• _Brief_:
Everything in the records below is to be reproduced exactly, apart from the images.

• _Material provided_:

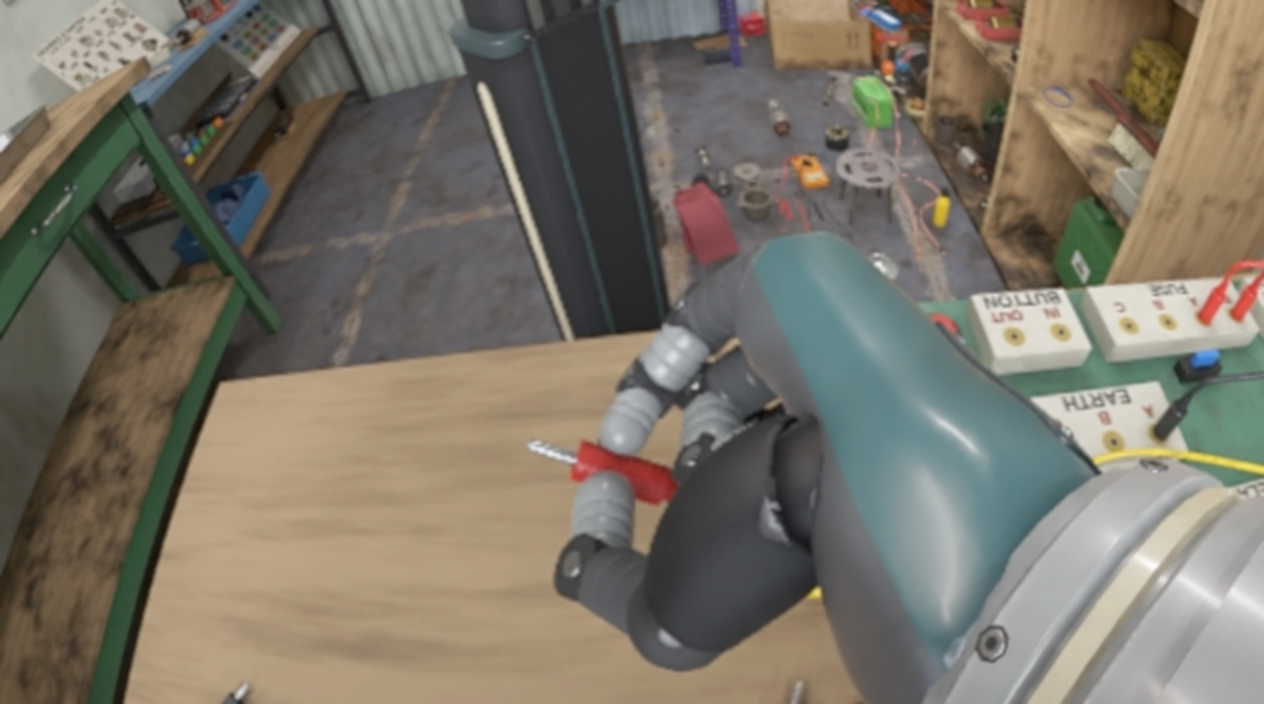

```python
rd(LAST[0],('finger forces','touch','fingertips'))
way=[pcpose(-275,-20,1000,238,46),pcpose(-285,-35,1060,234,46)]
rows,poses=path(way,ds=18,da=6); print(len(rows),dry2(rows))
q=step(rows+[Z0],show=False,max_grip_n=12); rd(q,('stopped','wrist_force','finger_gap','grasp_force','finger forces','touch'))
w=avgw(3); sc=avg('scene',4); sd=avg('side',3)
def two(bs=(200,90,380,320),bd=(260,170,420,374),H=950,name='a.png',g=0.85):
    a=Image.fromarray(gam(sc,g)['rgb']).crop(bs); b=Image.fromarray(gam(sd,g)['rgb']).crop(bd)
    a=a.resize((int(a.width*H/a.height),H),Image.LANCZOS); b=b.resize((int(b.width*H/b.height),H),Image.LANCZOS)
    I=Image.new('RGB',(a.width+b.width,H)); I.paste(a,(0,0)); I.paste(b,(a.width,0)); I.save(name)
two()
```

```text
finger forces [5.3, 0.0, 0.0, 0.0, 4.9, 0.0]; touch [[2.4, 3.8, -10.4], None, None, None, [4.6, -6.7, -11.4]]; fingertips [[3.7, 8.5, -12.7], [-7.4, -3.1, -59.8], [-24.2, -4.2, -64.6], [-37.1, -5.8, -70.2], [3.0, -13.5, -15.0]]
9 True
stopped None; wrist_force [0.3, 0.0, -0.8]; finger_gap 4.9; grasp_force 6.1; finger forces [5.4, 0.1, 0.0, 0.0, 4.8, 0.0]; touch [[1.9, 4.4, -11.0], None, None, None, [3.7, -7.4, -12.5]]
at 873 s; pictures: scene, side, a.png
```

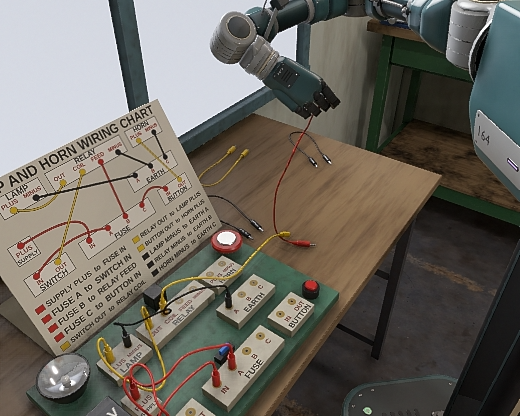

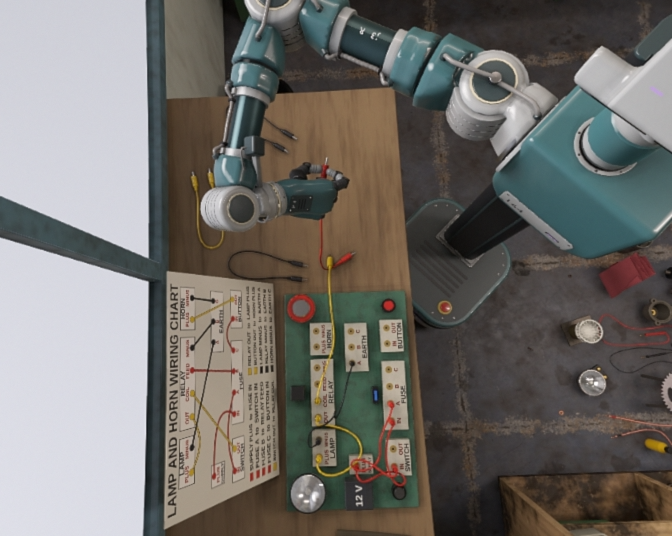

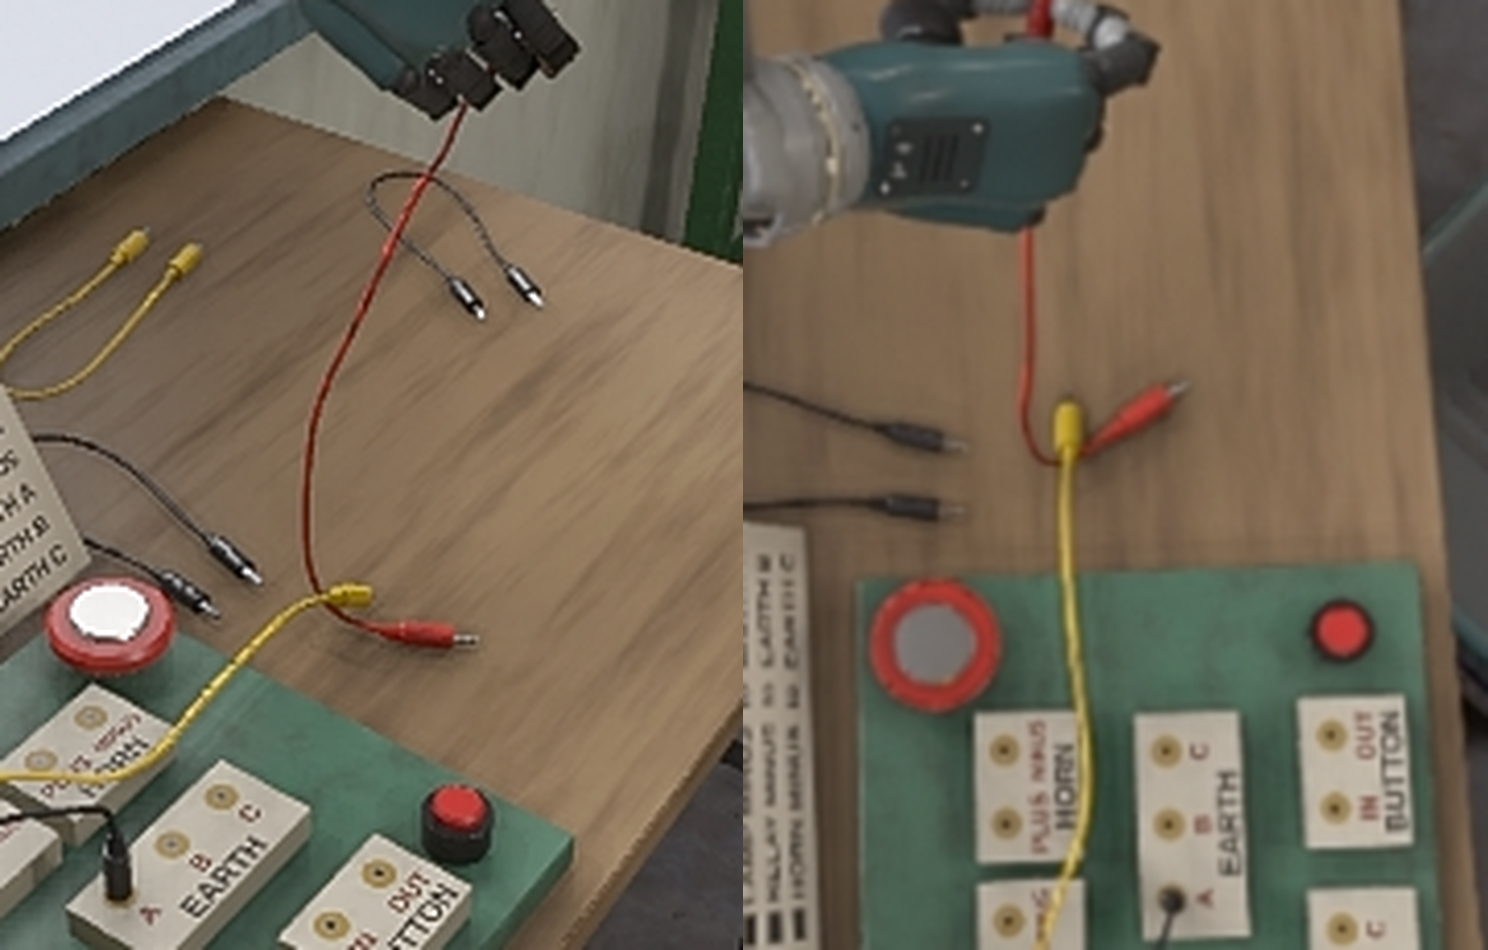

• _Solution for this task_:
```python
rd(LAST[0],('finger forces','touch','fingertips'))
way=[pcpose(-275,-20,1000,238,46),pcpose(-285,-35,1060,234,46)]
rows,poses=path(way,ds=18,da=6); print(len(rows),dry2(rows))
q=step(rows+[Z0],show=False,max_grip_n=12); rd(q,('stopped','wrist_force','finger_gap','grasp_force','finger forces','touch'))
w=avgw(3); sc=avg('scene',4); sd=avg('side',3)
def two(bs=(200,90,380,320),bd=(260,170,420,374),H=950,name='a.png',g=0.85):
    a=Image.fromarray(gam(sc,g)['rgb']).crop(bs); b=Image.fromarray(gam(sd,g)['rgb']).crop(bd)
    a=a.resize((int(a.width*H/a.height),H),Image.LANCZOS); b=b.resize((int(b.width*H/b.height),H),Image.LANCZOS)
    I=Image.new('RGB',(a.width+b.width,H)); I.paste(a,(0,0)); I.paste(b,(a.width,0)); I.save(name)
two()
```

```text
finger forces [5.3, 0.0, 0.0, 0.0, 4.9, 0.0]; touch [[2.4, 3.8, -10.4], None, None, None, [4.6, -6.7, -11.4]]; fingertips [[3.7, 8.5, -12.7], [-7.4, -3.1, -59.8], [-24.2, -4.2, -64.6], [-37.1, -5.8, -70.2], [3.0, -13.5, -15.0]]
9 True
stopped None; wrist_force [0.3, 0.0, -0.8]; finger_gap 4.9; grasp_force 6.1; finger forces [5.4, 0.1, 0.0, 0.0, 4.8, 0.0]; touch [[1.9, 4.4, -11.0], None, None, None, [3.7, -7.4, -12.5]]
at 873 s; pictures: scene, side, a.png
```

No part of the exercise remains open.